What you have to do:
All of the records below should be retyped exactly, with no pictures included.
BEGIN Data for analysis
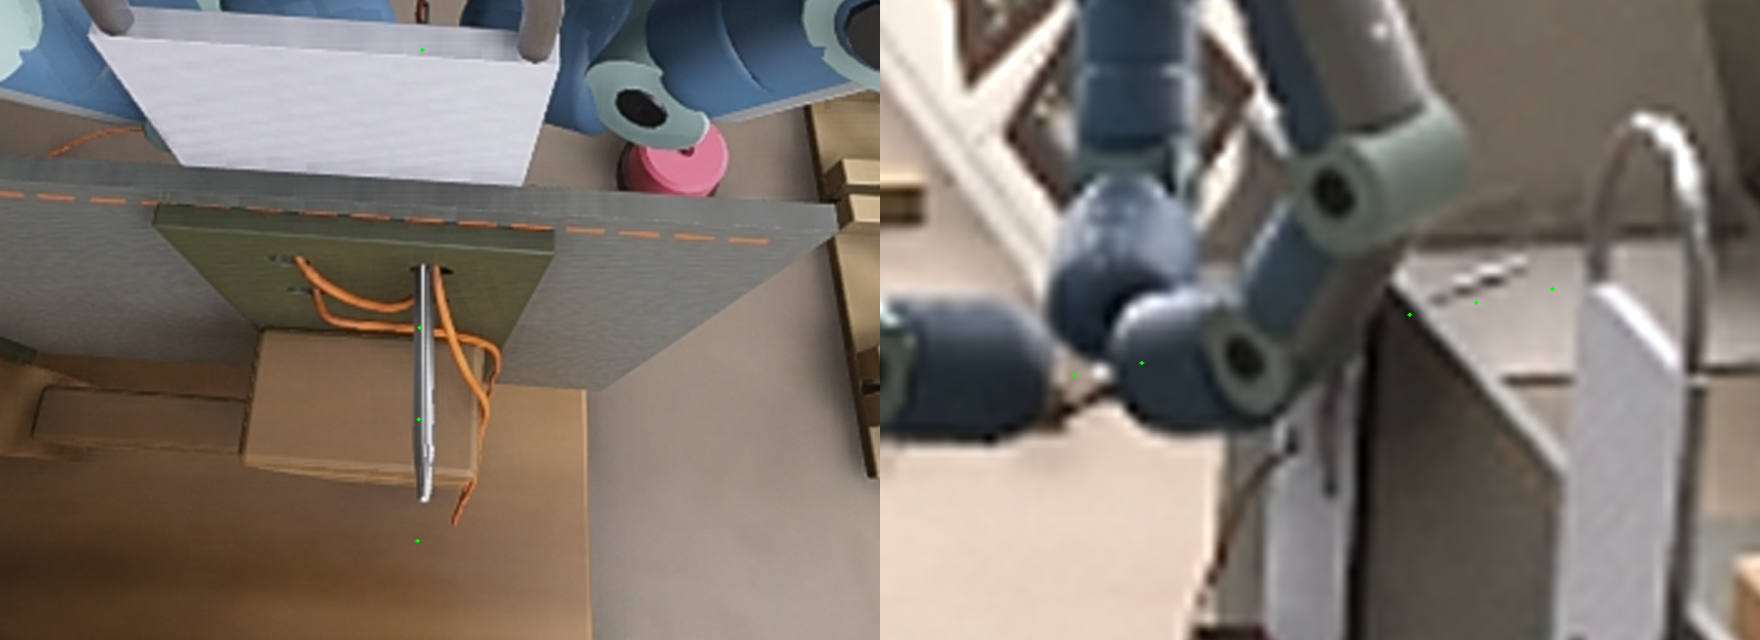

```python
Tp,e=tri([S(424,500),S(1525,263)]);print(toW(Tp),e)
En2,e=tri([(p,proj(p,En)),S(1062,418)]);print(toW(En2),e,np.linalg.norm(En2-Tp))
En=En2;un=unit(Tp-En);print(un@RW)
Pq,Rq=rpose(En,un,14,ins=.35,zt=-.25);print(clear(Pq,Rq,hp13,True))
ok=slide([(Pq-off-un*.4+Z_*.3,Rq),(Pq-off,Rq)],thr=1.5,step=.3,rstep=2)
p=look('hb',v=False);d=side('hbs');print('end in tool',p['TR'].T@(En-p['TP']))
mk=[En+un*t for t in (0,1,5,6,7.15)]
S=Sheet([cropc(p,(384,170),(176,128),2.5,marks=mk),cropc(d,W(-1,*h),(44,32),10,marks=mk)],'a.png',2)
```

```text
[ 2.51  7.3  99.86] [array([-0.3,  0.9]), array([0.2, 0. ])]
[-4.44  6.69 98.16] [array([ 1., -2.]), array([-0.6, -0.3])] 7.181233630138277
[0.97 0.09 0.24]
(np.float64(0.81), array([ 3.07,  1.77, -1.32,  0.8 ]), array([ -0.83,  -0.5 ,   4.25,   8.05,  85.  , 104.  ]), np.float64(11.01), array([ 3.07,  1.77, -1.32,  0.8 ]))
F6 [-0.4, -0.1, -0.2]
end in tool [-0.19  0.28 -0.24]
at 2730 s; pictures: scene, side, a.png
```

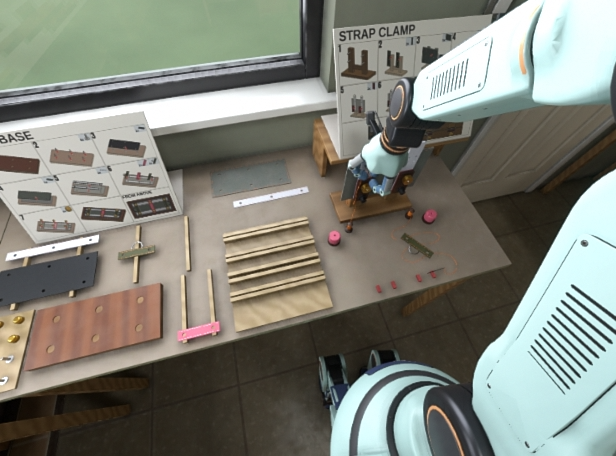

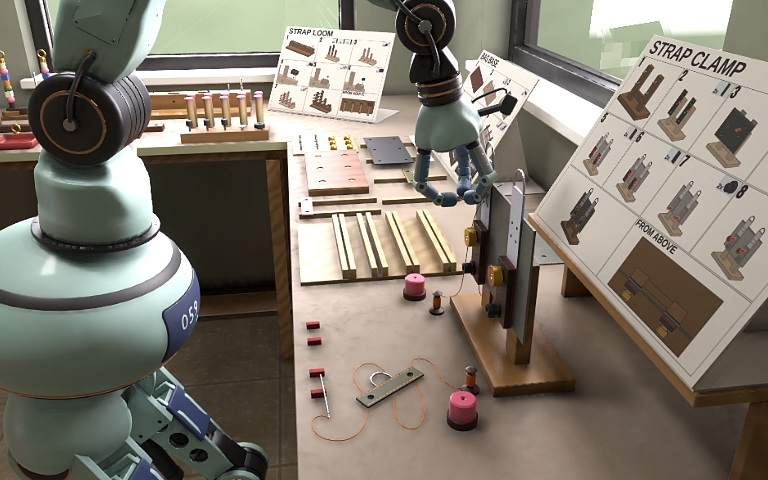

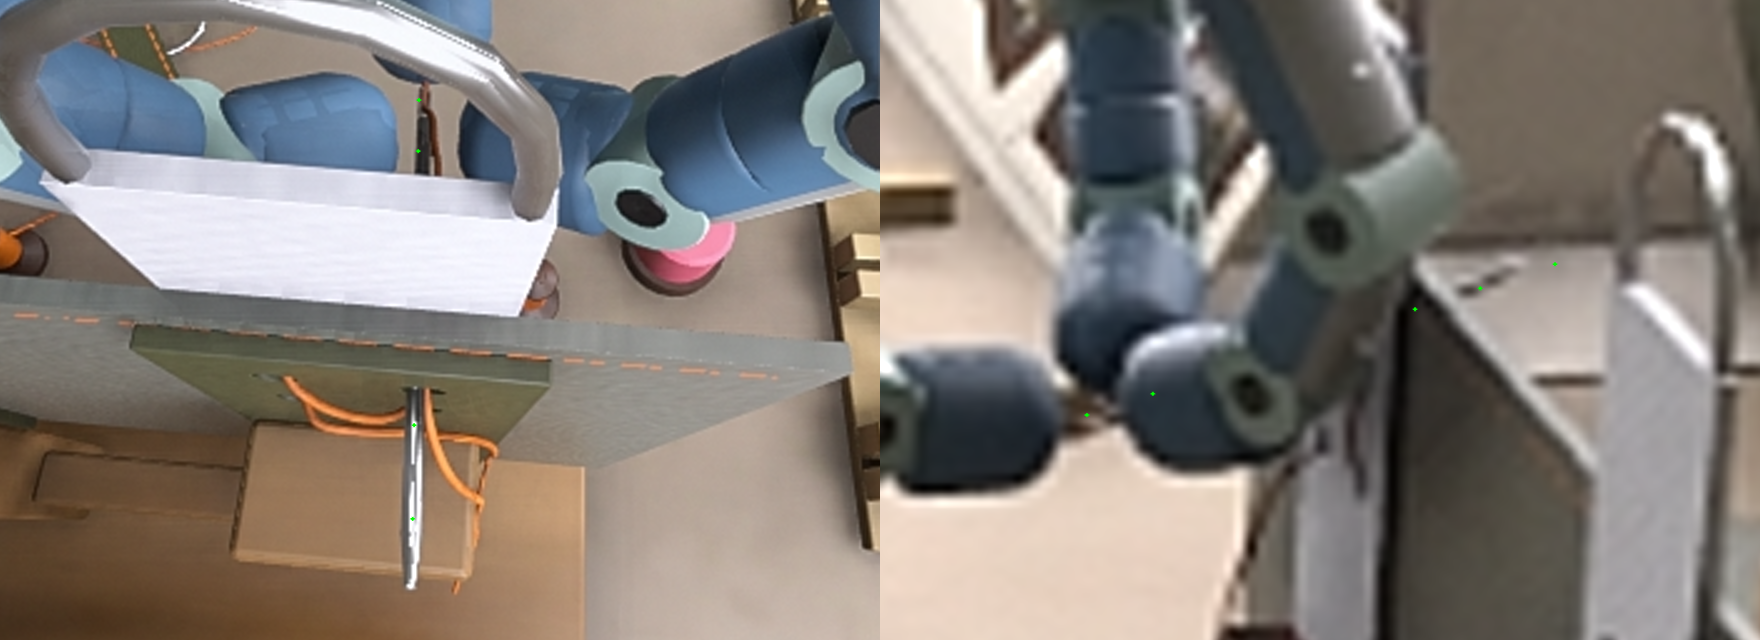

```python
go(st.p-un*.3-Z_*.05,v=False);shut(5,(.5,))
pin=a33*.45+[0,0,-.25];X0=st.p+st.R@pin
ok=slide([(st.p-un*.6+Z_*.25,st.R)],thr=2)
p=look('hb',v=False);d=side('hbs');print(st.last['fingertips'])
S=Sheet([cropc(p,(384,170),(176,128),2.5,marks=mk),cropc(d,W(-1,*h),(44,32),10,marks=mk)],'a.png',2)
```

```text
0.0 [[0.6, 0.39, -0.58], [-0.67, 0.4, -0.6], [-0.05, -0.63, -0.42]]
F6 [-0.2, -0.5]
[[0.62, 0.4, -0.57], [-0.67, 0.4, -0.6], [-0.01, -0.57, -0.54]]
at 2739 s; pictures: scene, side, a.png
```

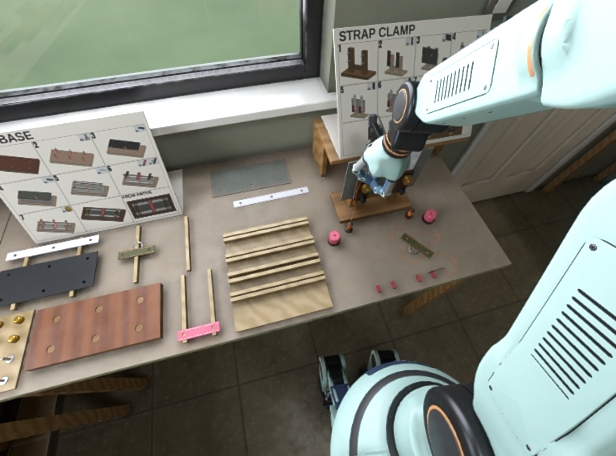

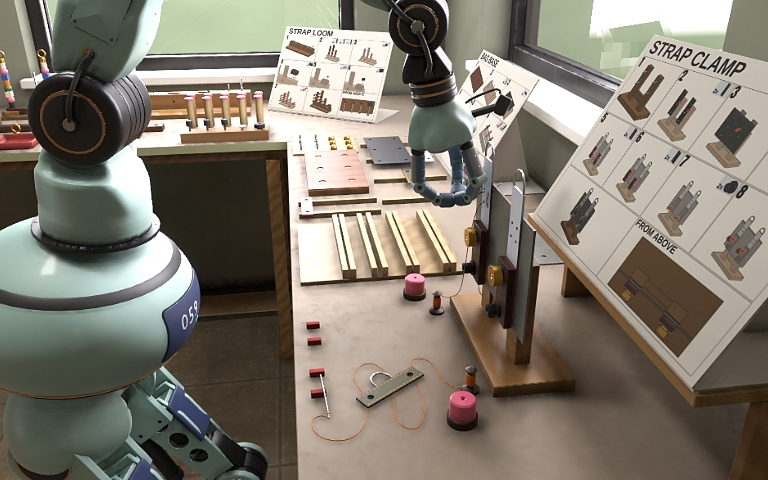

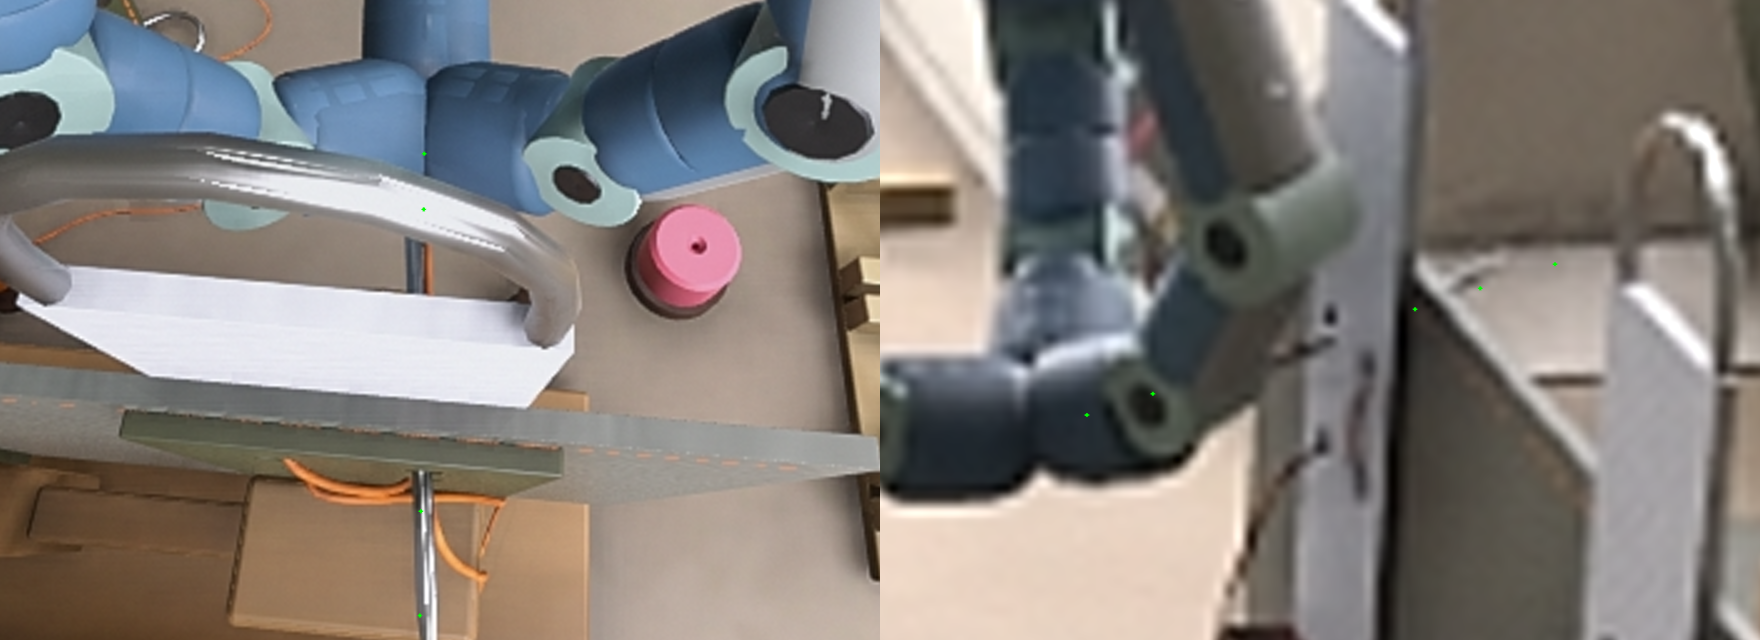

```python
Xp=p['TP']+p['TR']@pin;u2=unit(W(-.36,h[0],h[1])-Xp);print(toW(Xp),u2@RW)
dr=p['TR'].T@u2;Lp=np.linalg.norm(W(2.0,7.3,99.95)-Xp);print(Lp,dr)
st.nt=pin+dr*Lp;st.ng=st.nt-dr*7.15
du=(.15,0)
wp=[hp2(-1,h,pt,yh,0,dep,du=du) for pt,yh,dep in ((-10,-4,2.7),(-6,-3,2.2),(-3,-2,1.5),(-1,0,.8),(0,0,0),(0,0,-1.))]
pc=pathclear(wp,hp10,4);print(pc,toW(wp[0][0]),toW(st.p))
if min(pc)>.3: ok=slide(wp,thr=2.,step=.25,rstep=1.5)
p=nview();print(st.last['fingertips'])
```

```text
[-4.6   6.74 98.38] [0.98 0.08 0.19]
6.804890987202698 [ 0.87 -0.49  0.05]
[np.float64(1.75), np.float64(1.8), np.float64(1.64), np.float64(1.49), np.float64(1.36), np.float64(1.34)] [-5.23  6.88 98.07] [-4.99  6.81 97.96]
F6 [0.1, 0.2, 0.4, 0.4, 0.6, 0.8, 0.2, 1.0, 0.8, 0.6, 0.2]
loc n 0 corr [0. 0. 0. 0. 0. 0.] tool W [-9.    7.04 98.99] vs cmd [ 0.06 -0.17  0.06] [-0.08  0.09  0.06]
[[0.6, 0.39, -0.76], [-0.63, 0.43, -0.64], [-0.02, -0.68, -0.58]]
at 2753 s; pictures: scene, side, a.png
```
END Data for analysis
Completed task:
```python
Tp,e=tri([S(424,500),S(1525,263)]);print(toW(Tp),e)
En2,e=tri([(p,proj(p,En)),S(1062,418)]);print(toW(En2),e,np.linalg.norm(En2-Tp))
En=En2;un=unit(Tp-En);print(un@RW)
Pq,Rq=rpose(En,un,14,ins=.35,zt=-.25);print(clear(Pq,Rq,hp13,True))
ok=slide([(Pq-off-un*.4+Z_*.3,Rq),(Pq-off,Rq)],thr=1.5,step=.3,rstep=2)
p=look('hb',v=False);d=side('hbs');print('end in tool',p['TR'].T@(En-p['TP']))
mk=[En+un*t for t in (0,1,5,6,7.15)]
S=Sheet([cropc(p,(384,170),(176,128),2.5,marks=mk),cropc(d,W(-1,*h),(44,32),10,marks=mk)],'a.png',2)
```

```text
[ 2.51  7.3  99.86] [array([-0.3,  0.9]), array([0.2, 0. ])]
[-4.44  6.69 98.16] [array([ 1., -2.]), array([-0.6, -0.3])] 7.181233630138277
[0.97 0.09 0.24]
(np.float64(0.81), array([ 3.07,  1.77, -1.32,  0.8 ]), array([ -0.83,  -0.5 ,   4.25,   8.05,  85.  , 104.  ]), np.float64(11.01), array([ 3.07,  1.77, -1.32,  0.8 ]))
F6 [-0.4, -0.1, -0.2]
end in tool [-0.19  0.28 -0.24]
at 2730 s; pictures: scene, side, a.png
```




```python
go(st.p-un*.3-Z_*.05,v=False);shut(5,(.5,))
pin=a33*.45+[0,0,-.25];X0=st.p+st.R@pin
ok=slide([(st.p-un*.6+Z_*.25,st.R)],thr=2)
p=look('hb',v=False);d=side('hbs');print(st.last['fingertips'])
S=Sheet([cropc(p,(384,170),(176,128),2.5,marks=mk),cropc(d,W(-1,*h),(44,32),10,marks=mk)],'a.png',2)
```

```text
0.0 [[0.6, 0.39, -0.58], [-0.67, 0.4, -0.6], [-0.05, -0.63, -0.42]]
F6 [-0.2, -0.5]
[[0.62, 0.4, -0.57], [-0.67, 0.4, -0.6], [-0.01, -0.57, -0.54]]
at 2739 s; pictures: scene, side, a.png
```




```python
Xp=p['TP']+p['TR']@pin;u2=unit(W(-.36,h[0],h[1])-Xp);print(toW(Xp),u2@RW)
dr=p['TR'].T@u2;Lp=np.linalg.norm(W(2.0,7.3,99.95)-Xp);print(Lp,dr)
st.nt=pin+dr*Lp;st.ng=st.nt-dr*7.15
du=(.15,0)
wp=[hp2(-1,h,pt,yh,0,dep,du=du) for pt,yh,dep in ((-10,-4,2.7),(-6,-3,2.2),(-3,-2,1.5),(-1,0,.8),(0,0,0),(0,0,-1.))]
pc=pathclear(wp,hp10,4);print(pc,toW(wp[0][0]),toW(st.p))
if min(pc)>.3: ok=slide(wp,thr=2.,step=.25,rstep=1.5)
p=nview();print(st.last['fingertips'])
```

```text
[-4.6   6.74 98.38] [0.98 0.08 0.19]
6.804890987202698 [ 0.87 -0.49  0.05]
[np.float64(1.75), np.float64(1.8), np.float64(1.64), np.float64(1.49), np.float64(1.36), np.float64(1.34)] [-5.23  6.88 98.07] [-4.99  6.81 97.96]
F6 [0.1, 0.2, 0.4, 0.4, 0.6, 0.8, 0.2, 1.0, 0.8, 0.6, 0.2]
loc n 0 corr [0. 0. 0. 0. 0. 0.] tool W [-9.    7.04 98.99] vs cmd [ 0.06 -0.17  0.06] [-0.08  0.09  0.06]
[[0.6, 0.39, -0.76], [-0.63, 0.43, -0.64], [-0.02, -0.68, -0.58]]
at 2753 s; pictures: scene, side, a.png
```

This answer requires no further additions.